Jake gazed at him silently, all of the wariness returned to his features.

"Oh, don't give me that look. You're the one who just now confirmed you've been busy changing teams." The traffic was light and the sidewalks were empty now that Burke was returning inside. "If you believe I didn't have my suspicions even without meeting one of your recent playmates, I think I'm insulted."

"Really? If you suspected, I wish you'd told me." Jake glowered even as he started the car. "I could have used the news a lot earlier than I got it, and it's not like you didn't have a great chance to say something right after we first met."

"What?
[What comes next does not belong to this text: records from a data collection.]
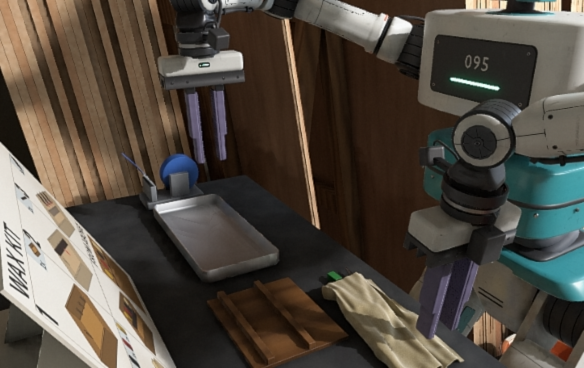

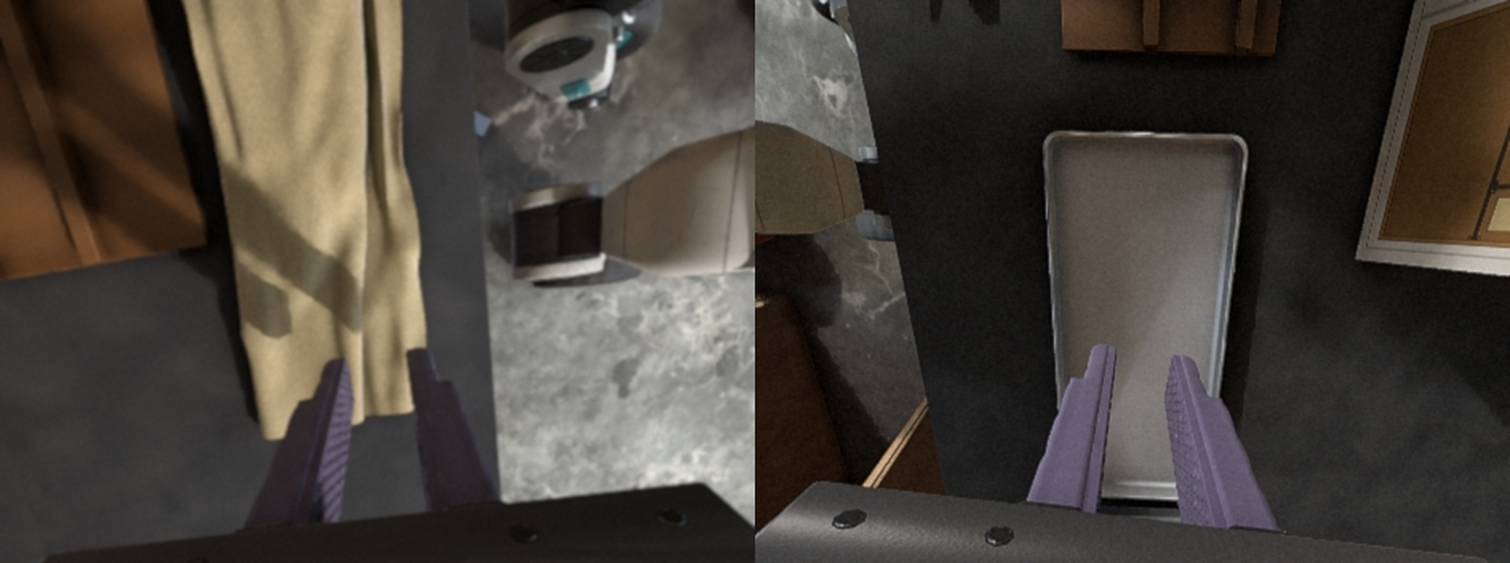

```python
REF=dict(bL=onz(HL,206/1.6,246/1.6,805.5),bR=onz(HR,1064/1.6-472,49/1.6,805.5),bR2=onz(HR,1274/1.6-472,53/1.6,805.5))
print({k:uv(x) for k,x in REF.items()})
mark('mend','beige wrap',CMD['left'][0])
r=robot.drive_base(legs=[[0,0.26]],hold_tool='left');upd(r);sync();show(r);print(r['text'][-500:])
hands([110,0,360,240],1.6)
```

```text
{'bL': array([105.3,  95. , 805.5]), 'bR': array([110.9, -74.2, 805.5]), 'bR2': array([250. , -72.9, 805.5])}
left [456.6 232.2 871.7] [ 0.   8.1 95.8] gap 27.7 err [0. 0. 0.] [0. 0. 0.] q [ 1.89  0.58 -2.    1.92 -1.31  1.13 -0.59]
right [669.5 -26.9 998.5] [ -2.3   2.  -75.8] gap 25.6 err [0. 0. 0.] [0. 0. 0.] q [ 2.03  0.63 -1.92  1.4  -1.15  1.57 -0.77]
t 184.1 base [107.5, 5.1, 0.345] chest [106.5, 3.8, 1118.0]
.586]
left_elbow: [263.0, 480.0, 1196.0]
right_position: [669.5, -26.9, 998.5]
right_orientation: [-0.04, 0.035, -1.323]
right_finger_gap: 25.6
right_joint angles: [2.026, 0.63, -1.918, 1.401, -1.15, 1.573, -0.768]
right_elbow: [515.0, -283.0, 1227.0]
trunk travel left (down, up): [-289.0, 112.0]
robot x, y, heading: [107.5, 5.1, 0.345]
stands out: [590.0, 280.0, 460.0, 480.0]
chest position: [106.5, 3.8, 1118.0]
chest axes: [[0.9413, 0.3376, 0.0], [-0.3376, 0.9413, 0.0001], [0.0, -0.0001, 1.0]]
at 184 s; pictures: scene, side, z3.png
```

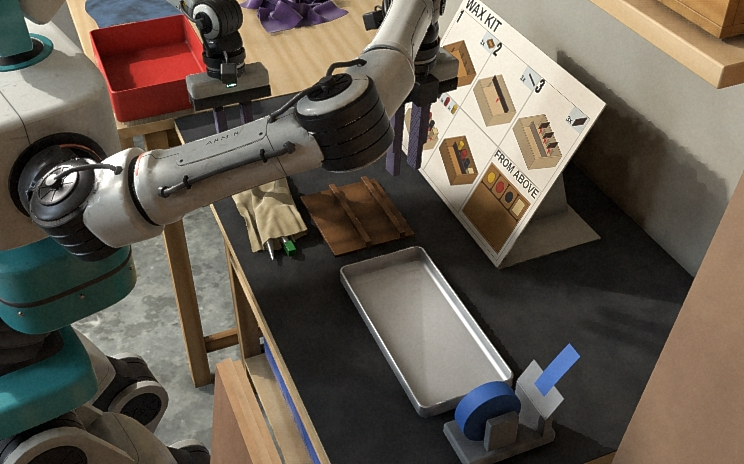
You mean after that proposition of yours?" On some level, Charlie was amazed to hear himself raise his voice in public. "Are you mad? Jake, you were sixteen!" Then he craned around to check their surroundings again. No, they were driving through a quiet Hollywood neighborhood.

But Jake still had to raise his voice right back, even if it was only to be heard over the engine. "So what? You were, I don't know, twenty-five?"

"Twenty-six, as opposed to sixteen. I was too old for you even if you hadn't been offering up your all merely to keep your sister from having to do likewise with my fellow backer because of his moronic ideas about how to cast that insipid rooftop review."

"Trust you to get that said in one breath." Jake snorted. "And, let me point out here, The Nighttime Chorale not only paid back the stake you inherited from your uncle, it made Laura's career. Once you forced Kimble and the producers to cast her."

"Because she could sing, and because Kimble, the producers, and I had all agreed not to use the casting couch. He deserved any frustration he got after trying to cheat on our deal."

"Doesn't change the fact you made them cast her. I would have come across, you know. Fair's fair."

"Sixteen. Back then your sister would have needed to look up the anatomy to find out where to start, and she still would have gelded me with a dull and rusty tuning fork."

"Maybe," Jake said although he had winced.

"Likely. Don't forget, I know the pair of you. I know you both all too well. And I prefer escorting her to dinner parties while speaking in a baritone, thank you." Charlie narrowed his eyes. "Don't you dare tell me you weren't relieved at the time."

"Maybe?"

"Aroo," Ducky interjected, his half-bark, half-moan disapproving.

"No," Charlie told him. "You do not get an opinion. You weren't present; believe me, I would have noticed."

"I think he saw a cat at that last stop sign. Anyhow, 'maybe' is all you get. After you marched me back home to Hell's Kitchen that night, Laura asked me what I thought I was trying to do, and I couldn't altogether tell her. I had to wonder. Then, after I moved out here, and female extras were trying hard to cozy up to Laura Moore's brother, I had to wonder even more. 'How weary, stale, flat, and unprofitable--'"

"Thank you, Master Shakespeare. Good to know you paid attention to more than maps in those college classes."

"I wasn't going to waste Laura's money even if I did pay her back."

"Oh? You don't sponge worth a damn, do you? No wonder she's reduced to sneaking you gloriously ridiculous roadsters on birthdays when you can't refuse." Charlie took a deep breath and let it out. He had no right to complain, but since Jake had broached the topic-- "I've been in and out of Hollywood for years, you know, if you were so very, very curious."